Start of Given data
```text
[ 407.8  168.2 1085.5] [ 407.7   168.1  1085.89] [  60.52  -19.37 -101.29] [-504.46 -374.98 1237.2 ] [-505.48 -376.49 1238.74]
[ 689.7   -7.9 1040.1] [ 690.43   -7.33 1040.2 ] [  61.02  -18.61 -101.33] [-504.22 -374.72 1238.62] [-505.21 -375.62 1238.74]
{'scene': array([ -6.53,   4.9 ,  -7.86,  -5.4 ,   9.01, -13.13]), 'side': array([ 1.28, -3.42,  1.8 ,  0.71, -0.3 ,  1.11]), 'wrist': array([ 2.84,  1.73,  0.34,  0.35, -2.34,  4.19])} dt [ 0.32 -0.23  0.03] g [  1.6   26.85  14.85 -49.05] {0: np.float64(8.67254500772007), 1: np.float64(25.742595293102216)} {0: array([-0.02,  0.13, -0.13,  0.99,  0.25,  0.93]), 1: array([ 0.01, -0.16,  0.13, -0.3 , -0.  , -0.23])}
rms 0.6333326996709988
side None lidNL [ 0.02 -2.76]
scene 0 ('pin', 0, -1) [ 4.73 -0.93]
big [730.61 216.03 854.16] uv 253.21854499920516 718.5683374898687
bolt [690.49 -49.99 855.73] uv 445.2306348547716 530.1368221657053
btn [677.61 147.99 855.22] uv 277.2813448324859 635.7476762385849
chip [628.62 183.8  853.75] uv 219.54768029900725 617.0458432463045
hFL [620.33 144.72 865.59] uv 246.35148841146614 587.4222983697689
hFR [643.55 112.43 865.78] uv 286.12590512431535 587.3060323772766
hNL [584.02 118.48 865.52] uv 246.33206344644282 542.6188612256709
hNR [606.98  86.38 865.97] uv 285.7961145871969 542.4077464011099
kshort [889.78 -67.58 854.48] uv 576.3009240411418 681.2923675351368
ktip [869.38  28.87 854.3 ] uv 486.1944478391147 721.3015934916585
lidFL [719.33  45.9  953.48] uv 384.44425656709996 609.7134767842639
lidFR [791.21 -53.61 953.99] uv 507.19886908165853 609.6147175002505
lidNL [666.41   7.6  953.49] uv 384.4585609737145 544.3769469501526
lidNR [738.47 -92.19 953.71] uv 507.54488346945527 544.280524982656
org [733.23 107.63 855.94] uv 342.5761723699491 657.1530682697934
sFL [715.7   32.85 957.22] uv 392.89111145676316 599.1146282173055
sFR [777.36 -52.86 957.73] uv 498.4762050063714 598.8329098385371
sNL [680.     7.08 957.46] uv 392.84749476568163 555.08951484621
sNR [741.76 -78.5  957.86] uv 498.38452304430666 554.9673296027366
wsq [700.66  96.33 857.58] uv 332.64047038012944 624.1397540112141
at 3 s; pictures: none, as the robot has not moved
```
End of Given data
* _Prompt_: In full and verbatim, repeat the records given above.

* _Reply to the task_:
```text
[ 407.8  168.2 1085.5] [ 407.7   168.1  1085.89] [  60.52  -19.37 -101.29] [-504.46 -374.98 1237.2 ] [-505.48 -376.49 1238.74]
[ 689.7   -7.9 1040.1] [ 690.43   -7.33 1040.2 ] [  61.02  -18.61 -101.33] [-504.22 -374.72 1238.62] [-505.21 -375.62 1238.74]
{'scene': array([ -6.53,   4.9 ,  -7.86,  -5.4 ,   9.01, -13.13]), 'side': array([ 1.28, -3.42,  1.8 ,  0.71, -0.3 ,  1.11]), 'wrist': array([ 2.84,  1.73,  0.34,  0.35, -2.34,  4.19])} dt [ 0.32 -0.23  0.03] g [  1.6   26.85  14.85 -49.05] {0: np.float64(8.67254500772007), 1: np.float64(25.742595293102216)} {0: array([-0.02,  0.13, -0.13,  0.99,  0.25,  0.93]), 1: array([ 0.01, -0.16,  0.13, -0.3 , -0.  , -0.23])}
rms 0.6333326996709988
side None lidNL [ 0.02 -2.76]
scene 0 ('pin', 0, -1) [ 4.73 -0.93]
big [730.61 216.03 854.16] uv 253.21854499920516 718.5683374898687
bolt [690.49 -49.99 855.73] uv 445.2306348547716 530.1368221657053
btn [677.61 147.99 855.22] uv 277.2813448324859 635.7476762385849
chip [628.62 183.8  853.75] uv 219.54768029900725 617.0458432463045
hFL [620.33 144.72 865.59] uv 246.35148841146614 587.4222983697689
hFR [643.55 112.43 865.78] uv 286.12590512431535 587.3060323772766
hNL [584.02 118.48 865.52] uv 246.33206344644282 542.6188612256709
hNR [606.98  86.38 865.97] uv 285.7961145871969 542.4077464011099
kshort [889.78 -67.58 854.48] uv 576.3009240411418 681.2923675351368
ktip [869.38  28.87 854.3 ] uv 486.1944478391147 721.3015934916585
lidFL [719.33  45.9  953.48] uv 384.44425656709996 609.7134767842639
lidFR [791.21 -53.61 953.99] uv 507.19886908165853 609.6147175002505
lidNL [666.41   7.6  953.49] uv 384.4585609737145 544.3769469501526
lidNR [738.47 -92.19 953.71] uv 507.54488346945527 544.280524982656
org [733.23 107.63 855.94] uv 342.5761723699491 657.1530682697934
sFL [715.7   32.85 957.22] uv 392.89111145676316 599.1146282173055
sFR [777.36 -52.86 957.73] uv 498.4762050063714 598.8329098385371
sNL [680.     7.08 957.46] uv 392.84749476568163 555.08951484621
sNR [741.76 -78.5  957.86] uv 498.38452304430666 554.9673296027366
wsq [700.66  96.33 857.58] uv 332.64047038012944 624.1397540112141
at 3 s; pictures: none, as the robot has not moved
```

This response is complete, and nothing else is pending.